Attingham Park's collections
Explore the objects and works of art we care for at Attingham Park on the National Trust Collections website.
The sheer scale and quality of the collection that survives at Attingham is magnificent. The wide range of historic items, conjuring up the impression of a great house of the past, like ghosts inhabiting the mansion’s grand interiors, is tinged with a sense of lost life and faded grandeur. The collection includes Regency furniture, silver, paintings, porcelain and textiles which reflects the changing fortunes of the family.
The awe-inspiring neo-classical architecture of Attingham was created more than 200 years ago for the 1st Lord Berwick. His son Thomas created lavish Regency interiors and amassed jaw-dropping collections, only to see them unceremoniously sold off as a result of his inability to stop spending. His younger and more astute brother, the diplomat William, built them back up again with his own fabulous continental collections of silver, ormolu and porcelain.
The last generation, Thomas and Teresa, 8th Lord and Lady Berwick, struggled in the post-war uncertainty and in contrast, had no choice but to live a simple life at Attingham. They nurtured and supplemented the furnishings and collections with sympathetic taste and judgement.
- Helen Rowse, House and Collections Manager
Nevertheless, there’s a sense that parts of the story are always going to be incomplete, like a book with missing chapters.
At the mansion’s physical heart lies the site of the original house, Tern Hall, demolished 160 years ago. Once full of opulently furnished rooms, it now echoes as an empty courtyard. Attingham’s basement contains rows of servants’ bells, now hanging silent, testifying to the vast numbers of rooms that had to be attended.
The first-floor suites of bedrooms and bathrooms have long since been stripped of their fabulous contents and converted to other uses, necessary in the mansion’s 20th century search for new purpose.
Walking through the mansion’s interiors is like venturing into a series of elaborate stages for the Berwick family’s formal life. Some of the clocks are still ticking and chiming, others have fallen silent.

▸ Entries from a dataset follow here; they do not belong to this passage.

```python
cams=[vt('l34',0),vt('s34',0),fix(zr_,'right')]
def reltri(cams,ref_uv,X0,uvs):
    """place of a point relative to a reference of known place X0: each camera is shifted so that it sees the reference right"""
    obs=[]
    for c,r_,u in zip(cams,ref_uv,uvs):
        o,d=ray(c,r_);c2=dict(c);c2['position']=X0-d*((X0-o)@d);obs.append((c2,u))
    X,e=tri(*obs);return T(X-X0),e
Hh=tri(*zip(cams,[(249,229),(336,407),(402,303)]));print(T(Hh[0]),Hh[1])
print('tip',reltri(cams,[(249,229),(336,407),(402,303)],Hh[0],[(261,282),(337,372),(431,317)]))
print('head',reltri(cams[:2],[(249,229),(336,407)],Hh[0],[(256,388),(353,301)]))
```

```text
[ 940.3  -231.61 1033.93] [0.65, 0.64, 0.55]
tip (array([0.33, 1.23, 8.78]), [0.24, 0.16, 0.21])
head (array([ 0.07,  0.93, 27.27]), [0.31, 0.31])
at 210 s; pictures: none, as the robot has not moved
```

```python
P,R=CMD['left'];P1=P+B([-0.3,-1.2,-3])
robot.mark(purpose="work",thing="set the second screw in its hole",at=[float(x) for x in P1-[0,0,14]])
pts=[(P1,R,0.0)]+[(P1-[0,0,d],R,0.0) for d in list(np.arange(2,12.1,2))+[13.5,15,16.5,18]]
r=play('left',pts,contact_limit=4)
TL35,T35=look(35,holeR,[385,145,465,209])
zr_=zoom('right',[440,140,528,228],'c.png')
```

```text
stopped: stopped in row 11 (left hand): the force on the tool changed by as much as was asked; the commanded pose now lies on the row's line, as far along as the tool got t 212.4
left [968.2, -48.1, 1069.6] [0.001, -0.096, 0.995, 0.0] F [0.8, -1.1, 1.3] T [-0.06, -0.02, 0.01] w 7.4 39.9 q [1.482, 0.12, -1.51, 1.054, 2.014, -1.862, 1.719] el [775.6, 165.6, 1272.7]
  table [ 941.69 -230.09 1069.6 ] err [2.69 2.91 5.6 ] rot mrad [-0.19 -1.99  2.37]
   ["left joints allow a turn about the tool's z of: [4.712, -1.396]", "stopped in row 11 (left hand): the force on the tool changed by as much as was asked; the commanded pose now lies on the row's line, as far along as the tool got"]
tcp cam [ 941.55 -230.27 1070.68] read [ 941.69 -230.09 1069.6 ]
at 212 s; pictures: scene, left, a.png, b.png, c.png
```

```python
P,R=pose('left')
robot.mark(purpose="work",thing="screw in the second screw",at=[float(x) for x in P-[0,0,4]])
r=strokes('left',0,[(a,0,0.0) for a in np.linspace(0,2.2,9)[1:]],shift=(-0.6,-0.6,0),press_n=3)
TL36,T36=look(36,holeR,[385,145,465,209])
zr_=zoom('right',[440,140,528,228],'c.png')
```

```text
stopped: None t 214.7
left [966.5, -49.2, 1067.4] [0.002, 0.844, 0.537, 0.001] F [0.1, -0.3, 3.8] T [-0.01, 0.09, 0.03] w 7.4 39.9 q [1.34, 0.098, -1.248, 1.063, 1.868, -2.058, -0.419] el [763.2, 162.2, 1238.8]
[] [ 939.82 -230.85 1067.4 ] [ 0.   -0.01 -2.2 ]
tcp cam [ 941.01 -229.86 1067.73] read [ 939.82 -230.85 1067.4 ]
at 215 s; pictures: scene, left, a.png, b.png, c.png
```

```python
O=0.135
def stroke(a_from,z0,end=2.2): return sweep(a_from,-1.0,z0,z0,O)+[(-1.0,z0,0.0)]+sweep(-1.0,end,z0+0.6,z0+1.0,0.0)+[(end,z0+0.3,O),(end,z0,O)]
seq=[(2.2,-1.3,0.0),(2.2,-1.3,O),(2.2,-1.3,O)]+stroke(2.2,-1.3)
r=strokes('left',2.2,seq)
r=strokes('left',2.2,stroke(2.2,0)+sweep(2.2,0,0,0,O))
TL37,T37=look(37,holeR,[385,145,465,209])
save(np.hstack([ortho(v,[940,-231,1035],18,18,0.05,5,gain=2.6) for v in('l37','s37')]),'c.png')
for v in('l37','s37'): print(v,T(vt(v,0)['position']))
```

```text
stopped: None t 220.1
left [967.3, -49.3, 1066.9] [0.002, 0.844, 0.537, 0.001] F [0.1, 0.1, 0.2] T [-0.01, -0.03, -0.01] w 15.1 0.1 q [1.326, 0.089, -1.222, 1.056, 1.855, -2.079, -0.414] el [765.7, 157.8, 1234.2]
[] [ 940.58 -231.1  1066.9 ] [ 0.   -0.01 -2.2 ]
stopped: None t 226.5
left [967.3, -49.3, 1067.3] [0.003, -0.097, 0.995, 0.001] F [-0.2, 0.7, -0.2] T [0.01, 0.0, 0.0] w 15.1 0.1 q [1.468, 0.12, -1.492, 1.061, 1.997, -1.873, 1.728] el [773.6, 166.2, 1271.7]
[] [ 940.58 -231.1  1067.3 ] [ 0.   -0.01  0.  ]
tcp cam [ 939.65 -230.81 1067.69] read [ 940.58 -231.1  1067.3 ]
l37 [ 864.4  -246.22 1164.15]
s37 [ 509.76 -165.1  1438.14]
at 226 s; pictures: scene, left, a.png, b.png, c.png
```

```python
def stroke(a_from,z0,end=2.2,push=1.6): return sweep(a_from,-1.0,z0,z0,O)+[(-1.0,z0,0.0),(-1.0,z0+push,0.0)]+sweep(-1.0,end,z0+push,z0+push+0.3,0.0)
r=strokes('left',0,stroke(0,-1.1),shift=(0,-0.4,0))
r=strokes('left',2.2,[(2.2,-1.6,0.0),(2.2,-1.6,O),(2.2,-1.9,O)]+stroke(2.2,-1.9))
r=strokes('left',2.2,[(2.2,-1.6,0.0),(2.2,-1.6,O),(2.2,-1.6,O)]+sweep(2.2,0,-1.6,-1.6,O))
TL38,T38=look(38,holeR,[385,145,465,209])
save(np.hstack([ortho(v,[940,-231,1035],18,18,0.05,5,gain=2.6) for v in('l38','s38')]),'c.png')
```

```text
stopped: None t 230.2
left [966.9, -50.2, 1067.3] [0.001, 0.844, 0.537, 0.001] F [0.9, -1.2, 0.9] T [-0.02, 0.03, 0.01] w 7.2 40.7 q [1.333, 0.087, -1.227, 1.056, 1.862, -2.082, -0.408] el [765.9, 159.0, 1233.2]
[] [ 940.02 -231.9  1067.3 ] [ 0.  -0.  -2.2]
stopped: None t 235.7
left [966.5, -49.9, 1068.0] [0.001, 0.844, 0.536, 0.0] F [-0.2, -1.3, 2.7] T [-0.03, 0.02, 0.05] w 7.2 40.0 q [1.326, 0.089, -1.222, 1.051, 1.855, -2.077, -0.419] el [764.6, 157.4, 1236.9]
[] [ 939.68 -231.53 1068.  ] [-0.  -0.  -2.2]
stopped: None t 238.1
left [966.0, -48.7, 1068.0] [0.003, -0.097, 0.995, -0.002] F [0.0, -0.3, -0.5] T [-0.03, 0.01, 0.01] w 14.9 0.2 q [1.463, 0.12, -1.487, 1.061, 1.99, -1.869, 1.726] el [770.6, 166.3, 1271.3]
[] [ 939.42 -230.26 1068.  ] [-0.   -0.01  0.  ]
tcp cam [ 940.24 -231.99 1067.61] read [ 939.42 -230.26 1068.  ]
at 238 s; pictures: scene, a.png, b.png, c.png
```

Some of the most impressive collection items are from the time of Thomas 2nd Lord Berwick. The Italian theme running through the collection is rather unexpected in rural Shropshire.
As a young man in his twenties Thomas travelled to Italy on his Grand Tour accompanied by his Cambridge university friend, Edward Daniel Clarke, who acted as his tutor. While in Rome in 1793, Thomas commissioned the famous artist, Angelica Kauffman, to paint his portrait and two other large paintings. These three paintings can be seen in the Drawing Room at Attingham today.
Made for the Queen of Sardinia, the largest collection of royal Italian furniture in England, some of which is on display in the Drawing Room, still has regal presence despite its gilding and silk being time-worn.
Nash’s elaborately contrived Grand Staircase sparkles with a sense of Regency theatre, the domed skylight like a giant golden spider’s web hovering above.
His spectacular Picture Gallery, with its gilded glazed coving, is still fashionably lined with old master paintings, and below these stand Grand Tour marble-topped tables from Italy with bases carved as mythical beasts by a highly skilled Shrewsbury cabinet maker.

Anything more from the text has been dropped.